Oleh: Redaksi@pagiterkini.com
OPINI, Di balik gemerlap lampu malam Gempol9, tersimpan kisah getir yang tak banyak diketahui publik. Sebuah tempat yang awalnya hanya menjadi ruang berkumpul, karaoke sederhana, dan pelarian dari penatnya kehidupan, kini berubah menjadi objek serangan bertubi-tubi dari media, aktivis, bahkan beberapa organisasi. Tempat itu adalah Gempol9.
Ironis, ketika yang dicari adalah keadilan, tapi yang ditegakkan justru prasangka.

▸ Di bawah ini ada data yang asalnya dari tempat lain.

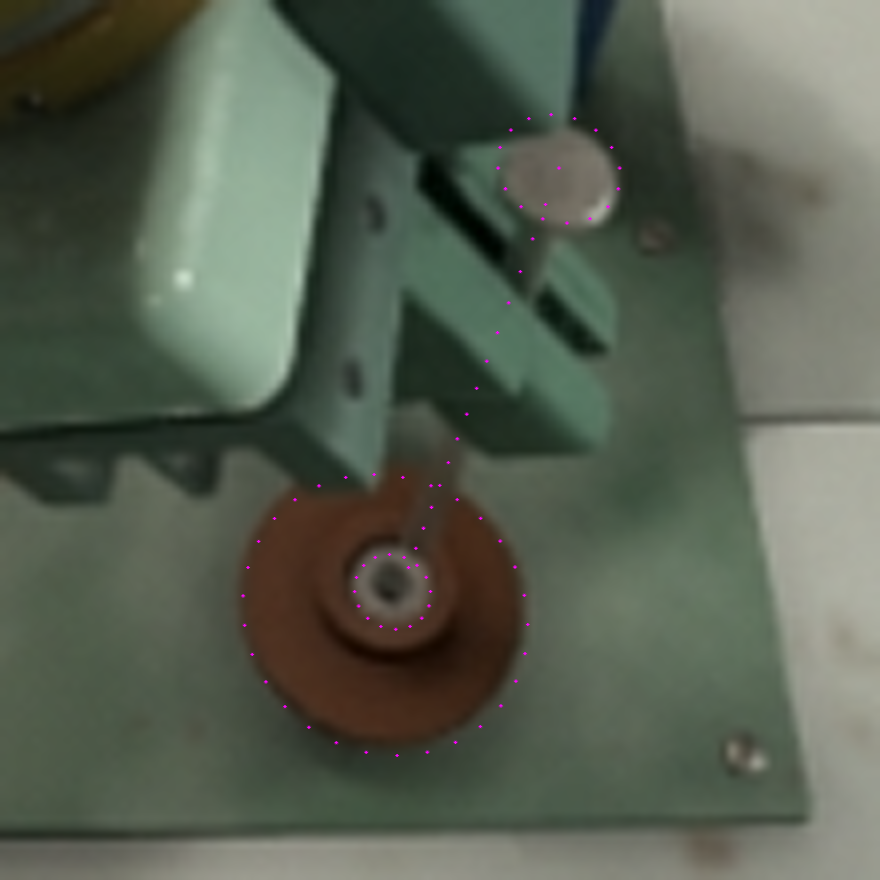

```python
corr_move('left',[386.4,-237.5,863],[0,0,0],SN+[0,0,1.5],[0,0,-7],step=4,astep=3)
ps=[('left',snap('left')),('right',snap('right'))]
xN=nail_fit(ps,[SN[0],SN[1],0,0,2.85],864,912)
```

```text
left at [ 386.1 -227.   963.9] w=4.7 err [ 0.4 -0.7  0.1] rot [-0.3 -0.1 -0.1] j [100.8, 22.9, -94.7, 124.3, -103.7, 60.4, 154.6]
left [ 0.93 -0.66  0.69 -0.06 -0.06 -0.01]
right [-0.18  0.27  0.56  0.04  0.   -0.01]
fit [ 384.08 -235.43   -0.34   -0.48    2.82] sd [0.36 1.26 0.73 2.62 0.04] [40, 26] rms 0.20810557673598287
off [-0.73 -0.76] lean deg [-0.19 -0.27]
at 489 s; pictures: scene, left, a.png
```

Gempol9 tidak lebih dari sebuah warkop hiburan, bukan tempat esek-esek seperti yang ramai diberitakan. Namun entah mengapa, tudingan demi tudingan terus mengarah ke sana, seolah hanya mereka satu-satunya yang patut disalahkan.
Sebagai media yang menjunjung nilai kebenaran, kami merasa perlu menggali lebih dalam. Bukan untuk membela, tapi untuk mendengar. Karena seringkali, suara-suara yang tersudut justru tidak pernah diberi ruang bicara.

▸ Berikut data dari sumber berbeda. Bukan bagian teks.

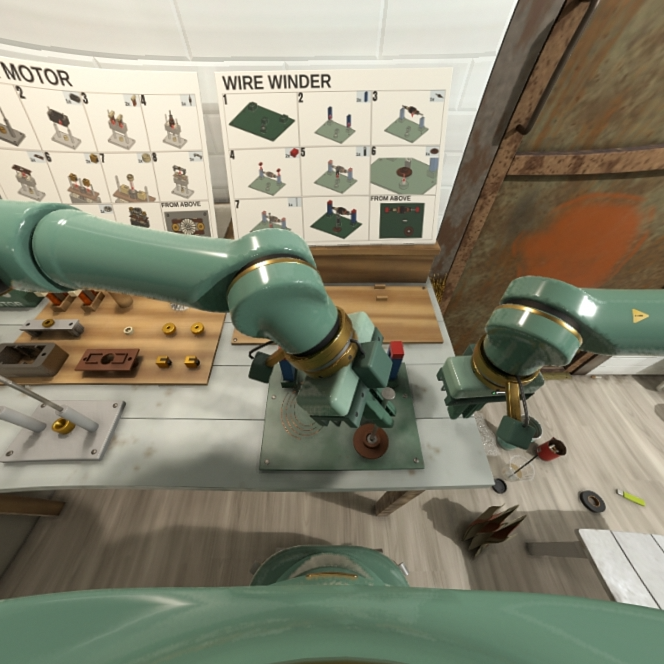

Dan ketika kami mendengar langsung dari pihak yang mengelola Gempol9, kami justru menemukan sisi lain dari sebuah realitas yang selama ini tertutupi, kekecewaan, kecemburuan, dan permainan kepentingan yang rumit. Ada mantan “orang dalam” yang kini menyerang, ada oknum yang dulu menikmati fasilitas secara gratis kini menjadi vokal di media, bahkan mengancam.
Lebih menyedihkan lagi, ketika salah satu pengelola mengungkapkan, bahwa mereka siap ditindak jika memang salah. Tapi mereka juga meminta satu hal yang sangat manusiawi, keadilan yang adil.

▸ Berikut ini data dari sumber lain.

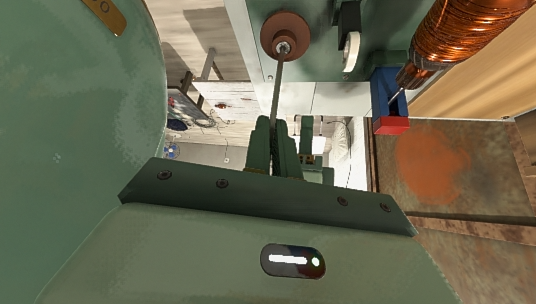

Mengapa tempat-tempat yang terang-terangan menyediakan prostitusi seperti di Tretes atau Tangkis Gempol nyaris tak tersentuh? Mengapa media tidak segalak itu ke sana? Mengapa Gempol9, yang tidak pernah terbukti untuk saat ini melakukan pelanggaran serupa, justru jadi sasaran utama?
Pertanyaan-pertanyaan ini menggema seperti jerit yang tak didengar. Dan lebih parahnya, kita semua diam.
Ini bukan tentang membela tempat hiburan malam. Ini tentang membela keadilan. Jika negara hadir untuk menertibkan, maka penertiban harus dilakukan secara merata, tidak tebang pilih. Jika hukum ditegakkan, maka tegakkanlah secara menyeluruh, bukan karena tekanan, bukan karena selera pribadi, apalagi karena dendam yang bersembunyi di balik mikrofon.
Hari ini, Gempol9 mungkin hanya sebuah bangunan tinggi yang kini sepi karena stigma. Tapi di balik bangunan itu ada pekerja, ada keluarga, ada manusia yang menggantungkan hidup. Adakah yang peduli pada mereka?
Kita hidup di era keterbukaan informasi. Tapi terkadang, informasi bisa juga menjadi alat penghancur jika tidak digunakan dengan hati nurani. Mari kita kembali menata cara kita melihat, cara kita menulis, dan cara kita menegakkan kebenaran. Bukan karena kepentingan, tapi karena memang itu yang seharusnya.
Opini ini bukan untuk menutup mata terhadap pelanggaran, jika memang ada. Tapi untuk membuka mata bahwa di balik sorotan, selalu ada cerita yang belum kita dengar sepenuhnya.